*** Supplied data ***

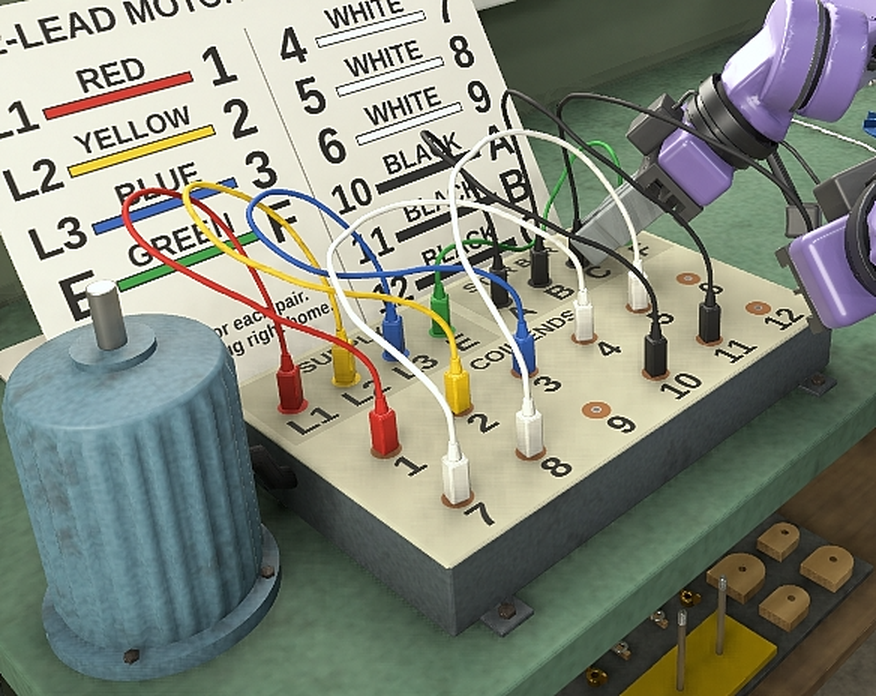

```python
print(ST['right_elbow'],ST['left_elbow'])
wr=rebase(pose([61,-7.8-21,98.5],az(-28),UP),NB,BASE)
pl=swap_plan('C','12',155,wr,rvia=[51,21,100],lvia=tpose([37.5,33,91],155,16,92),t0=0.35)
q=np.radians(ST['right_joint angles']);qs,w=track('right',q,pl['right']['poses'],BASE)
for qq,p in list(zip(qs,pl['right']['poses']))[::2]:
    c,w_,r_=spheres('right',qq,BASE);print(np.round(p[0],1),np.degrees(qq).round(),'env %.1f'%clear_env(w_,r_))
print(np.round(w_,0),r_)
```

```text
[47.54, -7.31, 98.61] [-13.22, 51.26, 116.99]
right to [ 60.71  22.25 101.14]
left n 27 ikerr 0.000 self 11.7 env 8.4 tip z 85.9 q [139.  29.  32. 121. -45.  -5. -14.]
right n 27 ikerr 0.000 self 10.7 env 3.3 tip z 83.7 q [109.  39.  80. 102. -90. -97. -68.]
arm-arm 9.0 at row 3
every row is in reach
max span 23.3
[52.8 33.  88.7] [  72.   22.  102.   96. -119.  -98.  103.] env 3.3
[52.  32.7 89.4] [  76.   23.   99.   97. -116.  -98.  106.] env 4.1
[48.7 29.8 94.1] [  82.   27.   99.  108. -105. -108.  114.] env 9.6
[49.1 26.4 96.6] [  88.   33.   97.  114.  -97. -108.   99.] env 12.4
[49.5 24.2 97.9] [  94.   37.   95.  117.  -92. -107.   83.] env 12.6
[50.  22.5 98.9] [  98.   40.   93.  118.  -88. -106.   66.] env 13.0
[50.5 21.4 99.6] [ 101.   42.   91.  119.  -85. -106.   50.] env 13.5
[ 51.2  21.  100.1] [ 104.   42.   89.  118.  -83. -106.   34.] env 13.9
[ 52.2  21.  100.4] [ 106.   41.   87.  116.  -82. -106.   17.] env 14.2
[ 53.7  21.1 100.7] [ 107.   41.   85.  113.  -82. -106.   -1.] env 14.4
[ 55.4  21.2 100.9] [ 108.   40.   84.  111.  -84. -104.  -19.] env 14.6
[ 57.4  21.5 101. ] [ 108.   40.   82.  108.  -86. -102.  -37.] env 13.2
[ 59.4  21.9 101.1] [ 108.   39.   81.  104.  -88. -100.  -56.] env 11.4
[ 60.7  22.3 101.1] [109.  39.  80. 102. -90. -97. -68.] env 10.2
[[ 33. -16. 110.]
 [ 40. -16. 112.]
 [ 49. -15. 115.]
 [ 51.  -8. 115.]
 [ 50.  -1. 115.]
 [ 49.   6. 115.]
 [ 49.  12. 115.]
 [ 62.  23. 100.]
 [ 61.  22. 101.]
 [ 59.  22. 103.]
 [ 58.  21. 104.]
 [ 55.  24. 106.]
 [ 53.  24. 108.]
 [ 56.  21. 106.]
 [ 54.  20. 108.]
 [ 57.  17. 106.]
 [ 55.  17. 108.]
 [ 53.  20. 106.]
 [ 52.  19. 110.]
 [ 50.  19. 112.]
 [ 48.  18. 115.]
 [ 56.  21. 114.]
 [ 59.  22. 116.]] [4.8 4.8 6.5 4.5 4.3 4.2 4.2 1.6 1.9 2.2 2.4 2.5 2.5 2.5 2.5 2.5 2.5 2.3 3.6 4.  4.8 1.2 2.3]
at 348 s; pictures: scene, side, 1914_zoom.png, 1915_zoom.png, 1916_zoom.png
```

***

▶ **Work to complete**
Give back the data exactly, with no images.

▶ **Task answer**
```python
print(ST['right_elbow'],ST['left_elbow'])
wr=rebase(pose([61,-7.8-21,98.5],az(-28),UP),NB,BASE)
pl=swap_plan('C','12',155,wr,rvia=[51,21,100],lvia=tpose([37.5,33,91],155,16,92),t0=0.35)
q=np.radians(ST['right_joint angles']);qs,w=track('right',q,pl['right']['poses'],BASE)
for qq,p in list(zip(qs,pl['right']['poses']))[::2]:
    c,w_,r_=spheres('right',qq,BASE);print(np.round(p[0],1),np.degrees(qq).round(),'env %.1f'%clear_env(w_,r_))
print(np.round(w_,0),r_)
```

```text
[47.54, -7.31, 98.61] [-13.22, 51.26, 116.99]
right to [ 60.71  22.25 101.14]
left n 27 ikerr 0.000 self 11.7 env 8.4 tip z 85.9 q [139.  29.  32. 121. -45.  -5. -14.]
right n 27 ikerr 0.000 self 10.7 env 3.3 tip z 83.7 q [109.  39.  80. 102. -90. -97. -68.]
arm-arm 9.0 at row 3
every row is in reach
max span 23.3
[52.8 33.  88.7] [  72.   22.  102.   96. -119.  -98.  103.] env 3.3
[52.  32.7 89.4] [  76.   23.   99.   97. -116.  -98.  106.] env 4.1
[48.7 29.8 94.1] [  82.   27.   99.  108. -105. -108.  114.] env 9.6
[49.1 26.4 96.6] [  88.   33.   97.  114.  -97. -108.   99.] env 12.4
[49.5 24.2 97.9] [  94.   37.   95.  117.  -92. -107.   83.] env 12.6
[50.  22.5 98.9] [  98.   40.   93.  118.  -88. -106.   66.] env 13.0
[50.5 21.4 99.6] [ 101.   42.   91.  119.  -85. -106.   50.] env 13.5
[ 51.2  21.  100.1] [ 104.   42.   89.  118.  -83. -106.   34.] env 13.9
[ 52.2  21.  100.4] [ 106.   41.   87.  116.  -82. -106.   17.] env 14.2
[ 53.7  21.1 100.7] [ 107.   41.   85.  113.  -82. -106.   -1.] env 14.4
[ 55.4  21.2 100.9] [ 108.   40.   84.  111.  -84. -104.  -19.] env 14.6
[ 57.4  21.5 101. ] [ 108.   40.   82.  108.  -86. -102.  -37.] env 13.2
[ 59.4  21.9 101.1] [ 108.   39.   81.  104.  -88. -100.  -56.] env 11.4
[ 60.7  22.3 101.1] [109.  39.  80. 102. -90. -97. -68.] env 10.2
[[ 33. -16. 110.]
 [ 40. -16. 112.]
 [ 49. -15. 115.]
 [ 51.  -8. 115.]
 [ 50.  -1. 115.]
 [ 49.   6. 115.]
 [ 49.  12. 115.]
 [ 62.  23. 100.]
 [ 61.  22. 101.]
 [ 59.  22. 103.]
 [ 58.  21. 104.]
 [ 55.  24. 106.]
 [ 53.  24. 108.]
 [ 56.  21. 106.]
 [ 54.  20. 108.]
 [ 57.  17. 106.]
 [ 55.  17. 108.]
 [ 53.  20. 106.]
 [ 52.  19. 110.]
 [ 50.  19. 112.]
 [ 48.  18. 115.]
 [ 56.  21. 114.]
 [ 59.  22. 116.]] [4.8 4.8 6.5 4.5 4.3 4.2 4.2 1.6 1.9 2.2 2.4 2.5 2.5 2.5 2.5 2.5 2.5 2.3 3.6 4.  4.8 1.2 2.3]
at 348 s; pictures: scene, side, 1914_zoom.png, 1915_zoom.png, 1916_zoom.png
```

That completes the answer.